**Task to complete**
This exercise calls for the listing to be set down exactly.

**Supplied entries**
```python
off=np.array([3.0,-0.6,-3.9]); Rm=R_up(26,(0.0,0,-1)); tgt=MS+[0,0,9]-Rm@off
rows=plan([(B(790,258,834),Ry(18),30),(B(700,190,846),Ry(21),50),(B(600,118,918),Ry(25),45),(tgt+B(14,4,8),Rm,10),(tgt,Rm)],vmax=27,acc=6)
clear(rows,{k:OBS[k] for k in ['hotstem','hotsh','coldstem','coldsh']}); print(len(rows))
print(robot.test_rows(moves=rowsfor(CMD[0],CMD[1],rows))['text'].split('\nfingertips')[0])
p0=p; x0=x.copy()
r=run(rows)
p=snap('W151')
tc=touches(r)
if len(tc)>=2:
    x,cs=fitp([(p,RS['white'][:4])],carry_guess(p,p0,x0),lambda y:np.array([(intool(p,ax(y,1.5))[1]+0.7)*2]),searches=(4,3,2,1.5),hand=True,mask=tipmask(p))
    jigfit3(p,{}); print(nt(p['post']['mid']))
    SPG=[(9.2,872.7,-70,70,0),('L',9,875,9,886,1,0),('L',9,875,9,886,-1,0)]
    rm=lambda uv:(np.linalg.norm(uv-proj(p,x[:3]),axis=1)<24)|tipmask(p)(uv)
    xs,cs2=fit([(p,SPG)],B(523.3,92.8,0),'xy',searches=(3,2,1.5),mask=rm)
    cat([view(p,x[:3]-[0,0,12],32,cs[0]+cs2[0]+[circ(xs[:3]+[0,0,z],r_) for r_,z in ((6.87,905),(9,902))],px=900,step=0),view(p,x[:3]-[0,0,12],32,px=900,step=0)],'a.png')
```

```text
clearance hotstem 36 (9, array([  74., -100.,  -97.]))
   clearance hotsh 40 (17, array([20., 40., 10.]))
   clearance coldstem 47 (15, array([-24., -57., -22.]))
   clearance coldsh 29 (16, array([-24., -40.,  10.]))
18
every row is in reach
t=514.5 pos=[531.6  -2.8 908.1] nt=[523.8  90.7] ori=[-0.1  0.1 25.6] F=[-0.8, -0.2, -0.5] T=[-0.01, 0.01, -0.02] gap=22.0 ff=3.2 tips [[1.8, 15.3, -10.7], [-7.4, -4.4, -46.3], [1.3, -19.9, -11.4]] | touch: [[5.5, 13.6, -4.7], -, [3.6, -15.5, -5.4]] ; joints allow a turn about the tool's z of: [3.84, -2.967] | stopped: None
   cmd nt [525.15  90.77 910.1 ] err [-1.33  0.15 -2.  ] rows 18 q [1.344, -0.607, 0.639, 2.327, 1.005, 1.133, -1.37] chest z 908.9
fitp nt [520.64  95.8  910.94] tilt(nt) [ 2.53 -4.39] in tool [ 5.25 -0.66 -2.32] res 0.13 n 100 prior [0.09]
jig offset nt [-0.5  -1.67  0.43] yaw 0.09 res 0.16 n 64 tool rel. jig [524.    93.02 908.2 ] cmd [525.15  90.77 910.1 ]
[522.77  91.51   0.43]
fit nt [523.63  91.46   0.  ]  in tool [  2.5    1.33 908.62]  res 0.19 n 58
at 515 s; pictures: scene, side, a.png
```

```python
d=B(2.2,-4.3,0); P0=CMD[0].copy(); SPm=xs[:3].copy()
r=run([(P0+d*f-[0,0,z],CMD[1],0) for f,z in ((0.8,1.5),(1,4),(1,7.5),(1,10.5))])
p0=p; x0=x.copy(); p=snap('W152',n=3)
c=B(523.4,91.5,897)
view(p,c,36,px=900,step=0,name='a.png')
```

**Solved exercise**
```python
off=np.array([3.0,-0.6,-3.9]); Rm=R_up(26,(0.0,0,-1)); tgt=MS+[0,0,9]-Rm@off
rows=plan([(B(790,258,834),Ry(18),30),(B(700,190,846),Ry(21),50),(B(600,118,918),Ry(25),45),(tgt+B(14,4,8),Rm,10),(tgt,Rm)],vmax=27,acc=6)
clear(rows,{k:OBS[k] for k in ['hotstem','hotsh','coldstem','coldsh']}); print(len(rows))
print(robot.test_rows(moves=rowsfor(CMD[0],CMD[1],rows))['text'].split('\nfingertips')[0])
p0=p; x0=x.copy()
r=run(rows)
p=snap('W151')
tc=touches(r)
if len(tc)>=2:
    x,cs=fitp([(p,RS['white'][:4])],carry_guess(p,p0,x0),lambda y:np.array([(intool(p,ax(y,1.5))[1]+0.7)*2]),searches=(4,3,2,1.5),hand=True,mask=tipmask(p))
    jigfit3(p,{}); print(nt(p['post']['mid']))
    SPG=[(9.2,872.7,-70,70,0),('L',9,875,9,886,1,0),('L',9,875,9,886,-1,0)]
    rm=lambda uv:(np.linalg.norm(uv-proj(p,x[:3]),axis=1)<24)|tipmask(p)(uv)
    xs,cs2=fit([(p,SPG)],B(523.3,92.8,0),'xy',searches=(3,2,1.5),mask=rm)
    cat([view(p,x[:3]-[0,0,12],32,cs[0]+cs2[0]+[circ(xs[:3]+[0,0,z],r_) for r_,z in ((6.87,905),(9,902))],px=900,step=0),view(p,x[:3]-[0,0,12],32,px=900,step=0)],'a.png')
```

```text
clearance hotstem 36 (9, array([  74., -100.,  -97.]))
   clearance hotsh 40 (17, array([20., 40., 10.]))
   clearance coldstem 47 (15, array([-24., -57., -22.]))
   clearance coldsh 29 (16, array([-24., -40.,  10.]))
18
every row is in reach
t=514.5 pos=[531.6  -2.8 908.1] nt=[523.8  90.7] ori=[-0.1  0.1 25.6] F=[-0.8, -0.2, -0.5] T=[-0.01, 0.01, -0.02] gap=22.0 ff=3.2 tips [[1.8, 15.3, -10.7], [-7.4, -4.4, -46.3], [1.3, -19.9, -11.4]] | touch: [[5.5, 13.6, -4.7], -, [3.6, -15.5, -5.4]] ; joints allow a turn about the tool's z of: [3.84, -2.967] | stopped: None
   cmd nt [525.15  90.77 910.1 ] err [-1.33  0.15 -2.  ] rows 18 q [1.344, -0.607, 0.639, 2.327, 1.005, 1.133, -1.37] chest z 908.9
fitp nt [520.64  95.8  910.94] tilt(nt) [ 2.53 -4.39] in tool [ 5.25 -0.66 -2.32] res 0.13 n 100 prior [0.09]
jig offset nt [-0.5  -1.67  0.43] yaw 0.09 res 0.16 n 64 tool rel. jig [524.    93.02 908.2 ] cmd [525.15  90.77 910.1 ]
[522.77  91.51   0.43]
fit nt [523.63  91.46   0.  ]  in tool [  2.5    1.33 908.62]  res 0.19 n 58
at 515 s; pictures: scene, side, a.png
```

```python
d=B(2.2,-4.3,0); P0=CMD[0].copy(); SPm=xs[:3].copy()
r=run([(P0+d*f-[0,0,z],CMD[1],0) for f,z in ((0.8,1.5),(1,4),(1,7.5),(1,10.5))])
p0=p; x0=x.copy(); p=snap('W152',n=3)
c=B(523.4,91.5,897)
view(p,c,36,px=900,step=0,name='a.png')
```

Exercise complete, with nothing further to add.